Establishing the certified IDR entity fee
The final rule maintains earlier proposed rates for the fees charged by certified IDR entities in 2024. Those fees will be between $200 and $840 for single determinations, with an add-on fee for batched disputes of $75 to $250 for every additional 25 line items (beginning with the 26th line item). The upper limit for single determinations is a sizable increase from $500 in 2023, while batched determinations currently have a flat rate of between $268 and $670.
“To remain competitive, the certified IDR entities have an incentive to charge fees on the lower end of the established range,” the final rule states. “As a result, the departments do not believe that an increase to the upper limits of the certified IDR entity fee will result in drastic increases to the fees charged.”
Certified IDR entities can request approval to reset their fee one time during a given calendar year, according to the final rule.
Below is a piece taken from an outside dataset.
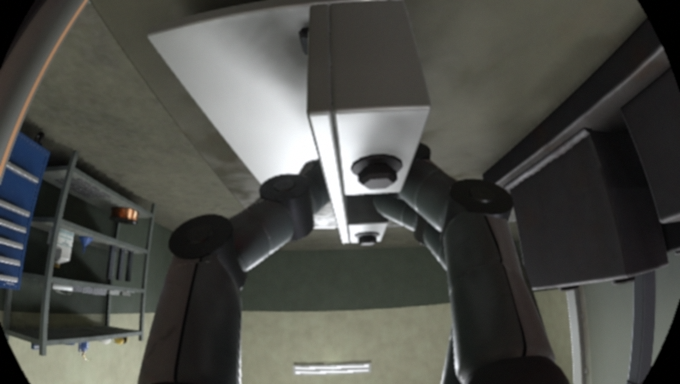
To limit the increase in the administrative fee, the departments “will not take on a greater role in broadly assisting certified IDR entities with eligibility determinations at this time.” There had been an argument that the departments should become more involved in eligibility determinations for the sake of easing the case backlog that has hampered portal operations.
The departments’ focus regarding eligibility determination instead will be on “more complex disputes,” such as those in which federal versus state jurisdiction is difficult to determine. Restrained involvement from the departments in eligibility reviews likely will not affect the fees assessed by certified IDR entities, the final rule states.
Pending IDR regulations
Scheduled for some point in early 2024 is the issuance of a final rule on improving overall IDR operations. The comment period for the proposed rule remains open through Jan. 2.
HFMA submitted a comment letter on the rule, drawing attention to several concerns. Among them is a proposal to limit a batched determination to 25 items or services in a single dispute.
“It is common practice for insurers and plans to consolidate multiple CPT codes on a single claim depending on grouper methodology,” HFMA wrote in the letter signed by Richard L. Gundling, senior vice president for content and professional practice guidance. “Requiring providers to fragment a claim exceeding a 25-line-item cap not only raises the provider’s submission costs to the IDR process but also severs related items and services furnished during that encounter.
“This division complicates the task for IDR entities to accurately determine the appropriate payment amount for emergency and out-of-network services and in other circumstances would be construed as fraudulent billing since it could secure higher payment by circumventing bundling methodologies.”
The proposed rule also would require health plans to include claim adjustment reason codes and remittance advice remark codes with the initial payment notice or notice of payment denial for services covered by the No Surprises Act. HFMA supports that recommendation but requested specific compliance guidelines.
The rule also would establish time frames for various steps in the IDR process (e.g., initial payment or denial, responding to a notice of open negotiation, responding to initiation of the IDR process). HFMA acknowledged the need for such time frames to improve efficiency but called for adjustments to specific provisions with which compliance would be difficult.